A half decade of total secrecy: how I became a successful Harry Potter webmaster

Like all the scions of Harry Potter webmastery, I ruled with a gently fascist temperament.

By Nick Hilton

It’s 1999 and we’re in La Porte, Indiana. Emerson Spartz, a home schooled 12-year-old boy, has just launched MuggleNet, a site which would offer sun-dodging Harry Potter nerds around the world an online sanctuary.

I was six, I suppose, when Spartz launched MuggleNet. At that point, I was deep into my religious phase, and didn’t really have time for either Harry Potter or the internet. It wasn’t until 2002 that I fell in love with the boy wizard and the concept of lying indoors reading, rather than speaking to other children (or God).

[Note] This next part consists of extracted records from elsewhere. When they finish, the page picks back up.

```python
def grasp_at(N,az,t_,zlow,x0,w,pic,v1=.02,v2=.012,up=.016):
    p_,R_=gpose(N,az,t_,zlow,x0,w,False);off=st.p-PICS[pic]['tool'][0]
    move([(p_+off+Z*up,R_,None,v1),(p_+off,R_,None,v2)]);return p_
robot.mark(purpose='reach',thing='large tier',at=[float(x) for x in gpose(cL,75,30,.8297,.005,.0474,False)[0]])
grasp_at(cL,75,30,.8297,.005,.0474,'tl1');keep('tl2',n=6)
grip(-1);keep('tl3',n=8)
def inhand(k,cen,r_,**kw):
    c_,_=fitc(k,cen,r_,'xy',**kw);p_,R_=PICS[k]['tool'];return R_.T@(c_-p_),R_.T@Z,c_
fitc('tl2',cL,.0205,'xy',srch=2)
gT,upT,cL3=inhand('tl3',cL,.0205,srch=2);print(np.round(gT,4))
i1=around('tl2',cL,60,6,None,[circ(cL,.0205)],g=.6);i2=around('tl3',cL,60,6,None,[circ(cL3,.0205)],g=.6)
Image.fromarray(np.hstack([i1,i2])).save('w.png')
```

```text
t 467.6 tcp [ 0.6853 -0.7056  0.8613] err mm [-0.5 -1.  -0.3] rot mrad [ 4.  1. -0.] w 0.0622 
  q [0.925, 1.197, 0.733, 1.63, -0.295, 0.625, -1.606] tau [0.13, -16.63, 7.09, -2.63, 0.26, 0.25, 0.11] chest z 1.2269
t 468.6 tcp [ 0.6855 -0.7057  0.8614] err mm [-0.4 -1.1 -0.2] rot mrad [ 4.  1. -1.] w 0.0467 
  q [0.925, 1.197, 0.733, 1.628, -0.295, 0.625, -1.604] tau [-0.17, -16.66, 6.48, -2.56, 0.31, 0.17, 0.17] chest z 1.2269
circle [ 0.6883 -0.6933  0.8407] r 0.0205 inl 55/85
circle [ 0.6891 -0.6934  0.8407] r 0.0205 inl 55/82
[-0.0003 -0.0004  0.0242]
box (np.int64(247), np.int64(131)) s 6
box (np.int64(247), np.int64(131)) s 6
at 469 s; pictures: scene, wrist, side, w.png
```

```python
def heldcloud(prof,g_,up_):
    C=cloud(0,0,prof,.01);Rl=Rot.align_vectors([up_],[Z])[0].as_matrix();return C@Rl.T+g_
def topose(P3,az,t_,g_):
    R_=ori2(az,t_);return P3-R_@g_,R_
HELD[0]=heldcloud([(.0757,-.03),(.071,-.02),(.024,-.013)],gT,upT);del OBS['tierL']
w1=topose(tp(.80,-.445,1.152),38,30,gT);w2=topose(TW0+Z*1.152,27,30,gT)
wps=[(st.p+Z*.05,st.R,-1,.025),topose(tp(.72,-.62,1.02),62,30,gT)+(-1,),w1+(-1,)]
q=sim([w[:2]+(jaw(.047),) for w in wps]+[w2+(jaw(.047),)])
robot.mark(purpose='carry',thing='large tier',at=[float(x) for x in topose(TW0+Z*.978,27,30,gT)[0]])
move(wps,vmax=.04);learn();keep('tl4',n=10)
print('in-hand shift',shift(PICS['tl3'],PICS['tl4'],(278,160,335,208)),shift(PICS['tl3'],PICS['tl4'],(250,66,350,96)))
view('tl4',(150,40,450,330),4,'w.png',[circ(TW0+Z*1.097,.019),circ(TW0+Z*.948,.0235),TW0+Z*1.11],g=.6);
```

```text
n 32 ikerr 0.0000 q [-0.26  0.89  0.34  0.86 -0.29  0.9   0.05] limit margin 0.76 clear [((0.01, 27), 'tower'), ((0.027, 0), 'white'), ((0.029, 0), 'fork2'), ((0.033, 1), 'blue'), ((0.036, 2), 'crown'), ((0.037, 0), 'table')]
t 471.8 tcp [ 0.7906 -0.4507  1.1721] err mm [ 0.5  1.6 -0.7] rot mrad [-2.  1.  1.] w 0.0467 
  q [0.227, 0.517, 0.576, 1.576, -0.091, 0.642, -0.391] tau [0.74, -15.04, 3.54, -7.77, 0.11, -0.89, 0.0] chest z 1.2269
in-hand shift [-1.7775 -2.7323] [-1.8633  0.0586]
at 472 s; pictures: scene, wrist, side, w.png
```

Because I waited until 2002 to get interested in the series, I also missed the opportunity to teach myself how to properly use the Internet. Like most 90s kids, I was pretty au fait with Google Images and MiniClip, but the idea of building, as well as using, the internet was completely alien to me. Which makes my decision to become a successful Harry Potter Webmaster all the stranger.

My first foray was a Geocities website called VHPTO. This stood for ‘Voldemort and Harry Potter Theory Organisation’ and was the first in a long line of overly complex acronyms. I was only 12 when I launched this website and I was its sole contributor and, to the best of my knowledge, its sole user. That said, I do also remember admitting making it to my school friends; an early slip in what would become a half decade of total secrecy.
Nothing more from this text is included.